Quantcast

Ridge roid rage: Lowen’s former owner indicted

Ridge steroid suspect found dead
The Brooklyn Paper / Joe Jordan

The former owners of Lowen’s, a Bay Ridge pharmacy whose ex-proprietor committed suicide last year as cops closed in during a drug probe, have been charged with conspiring to illegally distribute steroids.

The indictment — announced by District Attorney Charles Hynes on Tuesday — comes more than a year after a pair of raids of the pharmacy netted $8 million in steroids and human growth hormone.

Lowen’s, a popular mom-and-pop drug store at the corner of Third Avenue and 69th St., was sold in May, and the current owners are not implicated in the investigation.

“We have nothing to do with steroids, but we’ve gotten some calls from their former clients who still want their stuff,” said Alex Tarnarider, the president of the company which bought the store from former owner John Rossi’s widow after Rossi fatally shot himself in February. “We can’t help them, of course.”

The indictment centers on Staten Island doctor Richard Lucente, who was charged with writing illegal prescriptions and directing juicers to Lowen’s in exchange for almost $30,000 in kickbacks.

The doc faces a total of 418 years in prison, but no Lowen’s employees were charged personally, despite the allegation that Lucente’s fraudulent prescriptions were mixed on the premises. Only the drugstore’s corporate entity was indicted — and “only Rossi could have faced jail time,” said the DA’s spokesman, Jonah Bruno.

At the eventual trial, the names of Lowen’s corporate officers will be revealed, but those officers are facing fines at most, Bruno said.

Court papers described Rossi’s son-in-law Edward Letendre as an unindicted co-conspirator.

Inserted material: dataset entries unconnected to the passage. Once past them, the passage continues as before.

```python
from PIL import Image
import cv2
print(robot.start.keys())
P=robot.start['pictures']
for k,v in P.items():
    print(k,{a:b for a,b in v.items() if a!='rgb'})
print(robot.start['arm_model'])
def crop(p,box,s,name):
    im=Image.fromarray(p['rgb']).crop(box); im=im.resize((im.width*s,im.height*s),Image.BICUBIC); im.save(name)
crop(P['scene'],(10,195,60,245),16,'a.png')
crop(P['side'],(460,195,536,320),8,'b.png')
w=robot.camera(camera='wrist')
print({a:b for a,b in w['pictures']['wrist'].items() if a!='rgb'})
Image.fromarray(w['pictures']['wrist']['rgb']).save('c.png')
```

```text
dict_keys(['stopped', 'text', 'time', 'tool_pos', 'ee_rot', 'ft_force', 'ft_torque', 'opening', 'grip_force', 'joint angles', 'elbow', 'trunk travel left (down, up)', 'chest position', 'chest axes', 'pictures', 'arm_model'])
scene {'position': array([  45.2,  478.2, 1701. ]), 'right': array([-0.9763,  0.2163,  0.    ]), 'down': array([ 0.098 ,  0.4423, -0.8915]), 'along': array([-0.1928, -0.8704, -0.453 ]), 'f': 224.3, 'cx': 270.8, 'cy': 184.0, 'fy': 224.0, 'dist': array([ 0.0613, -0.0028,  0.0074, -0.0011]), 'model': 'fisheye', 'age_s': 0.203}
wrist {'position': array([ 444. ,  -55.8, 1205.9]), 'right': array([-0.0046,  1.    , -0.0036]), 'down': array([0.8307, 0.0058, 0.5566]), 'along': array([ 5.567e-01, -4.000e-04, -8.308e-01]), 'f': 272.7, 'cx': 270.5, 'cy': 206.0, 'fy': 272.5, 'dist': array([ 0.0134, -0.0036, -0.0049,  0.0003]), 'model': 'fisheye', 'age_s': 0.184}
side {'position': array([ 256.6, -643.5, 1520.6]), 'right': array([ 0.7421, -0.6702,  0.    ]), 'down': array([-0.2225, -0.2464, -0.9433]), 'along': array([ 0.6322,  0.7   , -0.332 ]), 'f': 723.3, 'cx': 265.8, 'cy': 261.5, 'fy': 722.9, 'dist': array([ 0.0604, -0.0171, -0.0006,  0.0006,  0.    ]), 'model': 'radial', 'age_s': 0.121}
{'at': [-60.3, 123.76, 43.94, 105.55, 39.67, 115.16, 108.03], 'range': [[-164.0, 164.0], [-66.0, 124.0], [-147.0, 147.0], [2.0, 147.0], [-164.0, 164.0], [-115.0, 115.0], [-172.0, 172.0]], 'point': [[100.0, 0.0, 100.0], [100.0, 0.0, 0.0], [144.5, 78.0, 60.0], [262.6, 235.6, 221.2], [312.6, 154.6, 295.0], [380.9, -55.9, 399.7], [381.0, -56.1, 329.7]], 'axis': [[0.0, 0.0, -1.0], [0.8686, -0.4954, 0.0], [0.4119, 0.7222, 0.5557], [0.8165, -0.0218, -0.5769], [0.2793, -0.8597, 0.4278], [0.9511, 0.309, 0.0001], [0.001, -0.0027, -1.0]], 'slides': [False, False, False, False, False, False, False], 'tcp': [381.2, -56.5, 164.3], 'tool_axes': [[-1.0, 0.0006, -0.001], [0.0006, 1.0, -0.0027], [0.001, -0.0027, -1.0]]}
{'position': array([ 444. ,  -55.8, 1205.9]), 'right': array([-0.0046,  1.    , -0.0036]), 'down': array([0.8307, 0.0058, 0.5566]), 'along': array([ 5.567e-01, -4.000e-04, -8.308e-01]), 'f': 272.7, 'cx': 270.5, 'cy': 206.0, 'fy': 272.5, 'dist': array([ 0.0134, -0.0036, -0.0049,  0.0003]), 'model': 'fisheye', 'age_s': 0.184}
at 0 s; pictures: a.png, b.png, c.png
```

Letendre, an ex-pharmacy employee, co-owned a “wellness clinic” with Lucente from which the corrupt doc wrote his fraudulent prescriptions — including one to bodybuilder Joseph Baglio, who died from steroid abuse last year.

Richard Signorelli, the attorney for the former Lowen’s ownership team, declined to comment on the charges.

According to the indictment, the conspiracy lasted from December 2004 to October 2007, when investigators seized millions of dollars worth of raw HGH, testosterone, nandrolone and stanozolol.

The pharmacy has a colorful history.

Another former co-owner, Julius Nasso, was convicted of using Gambino muscle to extort actor Steven Seagal in 2002.

But Nasso sold his interest well before the pharmacy started distributing steroids, according to his attorney, and is not involved in the indictment.

And last April, Lowen’s made headlines after 19 NYPD officers reportedly got steroids there.

In addition to selling to bodybuilding cops, the pharmacy is alleged to have illegally imported and mixed its own steroids and HGH, which it distributed to “anti-aging clinics” and online pharmacies across the country.

Lowen’s was named in Major League Baseball’s steroid investigation, a probe that led to revelations that Yankee slugger Alex Rodriguez was a juicer.

But don’t jump to conclusions: A-Rod was not one of the steroid users who called Lowen’s, Tarnarider said.